Possible methods of drug administration during an emergency resustitation[edit | edit source]
Intravenous (peripheral) administration (iv)[edit | edit source]
In the field, this is the optimal choice for drug administration. Each dose of the drug should be followed by a bolus of 20 ml of liquid, accelerating its transport to the central riverbed.
Central venous catheter[edit | edit source]
Theoretically, it will allow a faster effect of the drug, but it can be a contraindication to fibrinolytic therapy, regardless of the difficulty of its insertion.
Intraosseous (IO) administration[edit | edit source]
This method of drug administration is recommended if it cannot be done in the iv application as well. In this case, the dosage and the effects of the drugs are comparable to iv application.
Endotracheal administration[edit | edit source]
Administration is done through an endotracheal tube. The drugs adrenaline, vasopressin, lidocaine, atropine and naloxone have been demonstrably absorbed through the trachea. The necessary data are not available for amiodarone. In the case of endotracheal administration, the dosage should be increased by 2-2.5x and the dose should be diluted in 5-10 ml of sterile water. Current Guidelines for Cardiopulmonary Resuscitation do not recommend endotracheal administration. Intraosseous (IO) administration also comes to the fore.
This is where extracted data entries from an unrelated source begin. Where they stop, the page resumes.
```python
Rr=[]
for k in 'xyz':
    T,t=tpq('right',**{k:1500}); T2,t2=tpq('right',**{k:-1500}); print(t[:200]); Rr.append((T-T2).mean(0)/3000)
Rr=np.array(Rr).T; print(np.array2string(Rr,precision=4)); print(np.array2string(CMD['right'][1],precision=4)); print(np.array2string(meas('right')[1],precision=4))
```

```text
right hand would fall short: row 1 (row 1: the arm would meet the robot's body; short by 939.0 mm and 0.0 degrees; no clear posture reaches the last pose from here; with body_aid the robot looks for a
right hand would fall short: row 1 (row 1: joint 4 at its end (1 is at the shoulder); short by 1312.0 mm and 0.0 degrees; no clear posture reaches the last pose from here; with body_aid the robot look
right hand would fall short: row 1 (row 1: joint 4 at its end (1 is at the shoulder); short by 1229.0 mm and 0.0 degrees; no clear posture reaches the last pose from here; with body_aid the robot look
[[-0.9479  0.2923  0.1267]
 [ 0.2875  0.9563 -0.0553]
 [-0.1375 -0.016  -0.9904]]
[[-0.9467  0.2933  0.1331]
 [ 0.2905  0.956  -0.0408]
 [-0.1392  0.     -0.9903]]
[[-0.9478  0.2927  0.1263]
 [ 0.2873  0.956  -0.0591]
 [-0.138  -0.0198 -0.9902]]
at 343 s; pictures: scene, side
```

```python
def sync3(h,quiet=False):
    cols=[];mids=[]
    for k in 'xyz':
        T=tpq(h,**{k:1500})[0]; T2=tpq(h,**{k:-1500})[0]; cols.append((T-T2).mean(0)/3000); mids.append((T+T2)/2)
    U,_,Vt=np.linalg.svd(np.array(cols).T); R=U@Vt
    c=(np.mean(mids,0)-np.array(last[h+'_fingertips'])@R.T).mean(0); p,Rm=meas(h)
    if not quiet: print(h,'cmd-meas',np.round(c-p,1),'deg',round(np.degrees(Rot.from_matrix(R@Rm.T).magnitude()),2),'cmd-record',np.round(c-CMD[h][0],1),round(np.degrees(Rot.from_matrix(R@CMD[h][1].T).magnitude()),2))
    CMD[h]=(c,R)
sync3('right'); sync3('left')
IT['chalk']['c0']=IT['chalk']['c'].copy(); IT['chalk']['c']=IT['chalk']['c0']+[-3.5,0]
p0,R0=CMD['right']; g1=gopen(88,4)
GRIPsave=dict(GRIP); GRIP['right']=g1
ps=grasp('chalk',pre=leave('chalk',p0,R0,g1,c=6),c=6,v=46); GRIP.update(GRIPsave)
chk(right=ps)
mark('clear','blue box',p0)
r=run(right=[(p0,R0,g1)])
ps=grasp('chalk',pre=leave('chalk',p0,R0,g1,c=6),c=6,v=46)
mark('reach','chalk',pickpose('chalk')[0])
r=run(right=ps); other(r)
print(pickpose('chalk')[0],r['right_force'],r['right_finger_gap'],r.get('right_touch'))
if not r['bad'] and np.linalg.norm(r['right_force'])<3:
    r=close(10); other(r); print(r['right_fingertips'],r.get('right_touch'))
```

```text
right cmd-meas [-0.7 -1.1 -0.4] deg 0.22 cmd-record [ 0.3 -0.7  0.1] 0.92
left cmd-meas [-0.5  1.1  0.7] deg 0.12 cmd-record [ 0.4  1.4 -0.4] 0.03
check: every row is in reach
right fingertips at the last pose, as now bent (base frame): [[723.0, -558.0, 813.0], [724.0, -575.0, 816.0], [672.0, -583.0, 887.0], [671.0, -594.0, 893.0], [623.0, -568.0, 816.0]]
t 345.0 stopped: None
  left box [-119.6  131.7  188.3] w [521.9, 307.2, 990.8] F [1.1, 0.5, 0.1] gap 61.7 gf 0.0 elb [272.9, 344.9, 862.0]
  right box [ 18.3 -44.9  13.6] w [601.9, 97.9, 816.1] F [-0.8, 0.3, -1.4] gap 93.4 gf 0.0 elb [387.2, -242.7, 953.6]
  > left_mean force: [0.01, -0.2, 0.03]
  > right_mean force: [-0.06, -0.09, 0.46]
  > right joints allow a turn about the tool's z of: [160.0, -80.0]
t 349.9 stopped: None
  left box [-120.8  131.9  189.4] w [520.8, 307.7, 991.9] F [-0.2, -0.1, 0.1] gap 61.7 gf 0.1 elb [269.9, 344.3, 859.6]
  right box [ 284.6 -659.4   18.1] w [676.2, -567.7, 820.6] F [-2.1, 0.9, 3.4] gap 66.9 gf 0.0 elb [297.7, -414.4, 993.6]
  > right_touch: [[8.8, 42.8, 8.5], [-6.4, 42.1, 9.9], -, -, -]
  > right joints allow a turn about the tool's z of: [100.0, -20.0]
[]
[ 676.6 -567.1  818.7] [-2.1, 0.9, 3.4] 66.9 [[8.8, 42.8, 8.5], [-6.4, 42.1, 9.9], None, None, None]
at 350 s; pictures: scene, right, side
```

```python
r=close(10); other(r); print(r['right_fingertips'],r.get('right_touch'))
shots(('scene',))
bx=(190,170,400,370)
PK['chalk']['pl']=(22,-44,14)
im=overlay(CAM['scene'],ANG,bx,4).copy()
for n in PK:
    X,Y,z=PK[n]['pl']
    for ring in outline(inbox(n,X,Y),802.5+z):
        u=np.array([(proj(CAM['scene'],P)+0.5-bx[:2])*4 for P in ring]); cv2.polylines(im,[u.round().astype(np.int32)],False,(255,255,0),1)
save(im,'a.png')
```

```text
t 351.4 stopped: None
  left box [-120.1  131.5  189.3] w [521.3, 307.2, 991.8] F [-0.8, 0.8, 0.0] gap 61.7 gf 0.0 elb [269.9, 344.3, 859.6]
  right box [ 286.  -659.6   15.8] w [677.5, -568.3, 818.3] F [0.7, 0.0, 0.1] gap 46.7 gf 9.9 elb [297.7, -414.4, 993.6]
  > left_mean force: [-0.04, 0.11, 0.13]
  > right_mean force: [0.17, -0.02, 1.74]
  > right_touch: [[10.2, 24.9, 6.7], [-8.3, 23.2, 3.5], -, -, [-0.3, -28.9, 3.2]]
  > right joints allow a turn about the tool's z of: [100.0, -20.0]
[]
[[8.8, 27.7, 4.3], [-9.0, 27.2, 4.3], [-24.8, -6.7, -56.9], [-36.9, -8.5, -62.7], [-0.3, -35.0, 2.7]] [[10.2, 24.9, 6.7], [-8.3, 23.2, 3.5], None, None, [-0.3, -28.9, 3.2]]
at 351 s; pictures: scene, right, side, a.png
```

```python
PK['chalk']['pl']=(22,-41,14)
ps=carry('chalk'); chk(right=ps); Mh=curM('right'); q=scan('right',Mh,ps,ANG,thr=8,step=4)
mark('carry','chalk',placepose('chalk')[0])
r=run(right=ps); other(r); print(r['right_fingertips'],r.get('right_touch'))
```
Drugs recommended for routine use in resuscitation[edit | edit source]
Vasopressors[edit | edit source]
- Adrenaline: Vasoconstrictor with an effect on α- and β-adrenergic receptors. It increases the perfusion pressure of the coronary arteries and the perfusion of the brain. Method of administration: iv/io, dose 1 mg every 3-5 minutes.
- Vasopressin : Nonadrenergic vasoconstrictor, its effect is comparable to adrenaline. Method of administration: iv/io, dose 40 units.
Antiarrhythmics[edit | edit source]
- Amiodarone: Given for shockable rhythms after the third shock. Method of administration: iv/io, bolus 300 mg (alt. 5 mg/kg), second dose 150 mg.
- Lidocaine: Considered as an alternative to amiodarone if this is not available. It appears to have a positive effect on ROSC. Method of administration: iv, dose of 1 or 1.5 mg/kg, further doses of 0.5-0.75 mg every 5/10 minutes up to a maximum dose of 3 mg.
- Magnesium sulfate: Its use is recommended only in case of torsades de pointes (a rare form of ventricular tachycardia).
Drugs not recommended for routine use in resuscitation[edit | edit source]
- Atropine : A drug previously recommended for PEA bradycardia and asystole. No positive effect on ROSC or patient survival has been demonstrated in clinical studies.
- Sodium bicarbonate: This buffer (and buffers in general) has no proven positive effects, on the contrary, it can lead to intracellular acidosis or can suppress the effect of catecholamines when administered simultaneously. Its use is recommended in special cases (e.g. overdose with tricyclic antidepressants)
- Calcium : Has no clear effects.
- Fibrinolytics: Although initial studies were promising, large studies have not proved the effect of fibrinolytics on the rate of successful resuscitation. Their administration is possible in the event of an arrest caused by a pulmonary embolism.
Therapy for shockable rhythm[edit | edit source]
It refers to ventricular fibrillation (VF) and ventricular tachycardia (VT). The scheme for extended emergency resuscitation is followed . Adrenaline and amiodarone are administered after the third shock and subsequently (dosage and method of administration above).
Therapy for non-shockable rhythm[edit | edit source]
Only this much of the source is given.